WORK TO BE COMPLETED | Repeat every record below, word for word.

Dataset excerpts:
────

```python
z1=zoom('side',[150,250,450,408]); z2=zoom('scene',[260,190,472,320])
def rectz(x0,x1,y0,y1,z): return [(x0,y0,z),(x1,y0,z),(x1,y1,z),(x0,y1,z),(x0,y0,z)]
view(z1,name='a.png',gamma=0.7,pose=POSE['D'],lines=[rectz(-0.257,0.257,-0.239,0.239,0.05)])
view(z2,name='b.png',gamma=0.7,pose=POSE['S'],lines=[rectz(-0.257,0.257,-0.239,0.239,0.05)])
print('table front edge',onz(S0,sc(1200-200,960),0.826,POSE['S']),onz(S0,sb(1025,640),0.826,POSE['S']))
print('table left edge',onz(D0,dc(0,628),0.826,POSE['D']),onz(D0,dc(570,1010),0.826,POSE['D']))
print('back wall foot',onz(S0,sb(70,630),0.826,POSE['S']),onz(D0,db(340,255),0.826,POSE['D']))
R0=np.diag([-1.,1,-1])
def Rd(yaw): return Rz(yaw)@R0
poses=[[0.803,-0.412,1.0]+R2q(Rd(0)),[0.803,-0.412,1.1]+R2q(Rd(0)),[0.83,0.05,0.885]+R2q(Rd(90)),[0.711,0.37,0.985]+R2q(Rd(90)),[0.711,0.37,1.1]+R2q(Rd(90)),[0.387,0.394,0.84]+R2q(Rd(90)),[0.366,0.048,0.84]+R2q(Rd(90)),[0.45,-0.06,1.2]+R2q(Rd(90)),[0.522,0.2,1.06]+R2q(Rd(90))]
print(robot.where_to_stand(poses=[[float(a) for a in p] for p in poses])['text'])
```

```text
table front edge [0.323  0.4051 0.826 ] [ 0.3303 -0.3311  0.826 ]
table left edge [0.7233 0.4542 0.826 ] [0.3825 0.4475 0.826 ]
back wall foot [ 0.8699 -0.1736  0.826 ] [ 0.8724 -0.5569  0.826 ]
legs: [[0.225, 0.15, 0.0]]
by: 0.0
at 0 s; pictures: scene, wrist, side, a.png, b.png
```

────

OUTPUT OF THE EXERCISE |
```python
z1=zoom('side',[150,250,450,408]); z2=zoom('scene',[260,190,472,320])
def rectz(x0,x1,y0,y1,z): return [(x0,y0,z),(x1,y0,z),(x1,y1,z),(x0,y1,z),(x0,y0,z)]
view(z1,name='a.png',gamma=0.7,pose=POSE['D'],lines=[rectz(-0.257,0.257,-0.239,0.239,0.05)])
view(z2,name='b.png',gamma=0.7,pose=POSE['S'],lines=[rectz(-0.257,0.257,-0.239,0.239,0.05)])
print('table front edge',onz(S0,sc(1200-200,960),0.826,POSE['S']),onz(S0,sb(1025,640),0.826,POSE['S']))
print('table left edge',onz(D0,dc(0,628),0.826,POSE['D']),onz(D0,dc(570,1010),0.826,POSE['D']))
print('back wall foot',onz(S0,sb(70,630),0.826,POSE['S']),onz(D0,db(340,255),0.826,POSE['D']))
R0=np.diag([-1.,1,-1])
def Rd(yaw): return Rz(yaw)@R0
poses=[[0.803,-0.412,1.0]+R2q(Rd(0)),[0.803,-0.412,1.1]+R2q(Rd(0)),[0.83,0.05,0.885]+R2q(Rd(90)),[0.711,0.37,0.985]+R2q(Rd(90)),[0.711,0.37,1.1]+R2q(Rd(90)),[0.387,0.394,0.84]+R2q(Rd(90)),[0.366,0.048,0.84]+R2q(Rd(90)),[0.45,-0.06,1.2]+R2q(Rd(90)),[0.522,0.2,1.06]+R2q(Rd(90))]
print(robot.where_to_stand(poses=[[float(a) for a in p] for p in poses])['text'])
```

```text
table front edge [0.323  0.4051 0.826 ] [ 0.3303 -0.3311  0.826 ]
table left edge [0.7233 0.4542 0.826 ] [0.3825 0.4475 0.826 ]
back wall foot [ 0.8699 -0.1736  0.826 ] [ 0.8724 -0.5569  0.826 ]
legs: [[0.225, 0.15, 0.0]]
by: 0.0
at 0 s; pictures: scene, wrist, side, a.png, b.png
```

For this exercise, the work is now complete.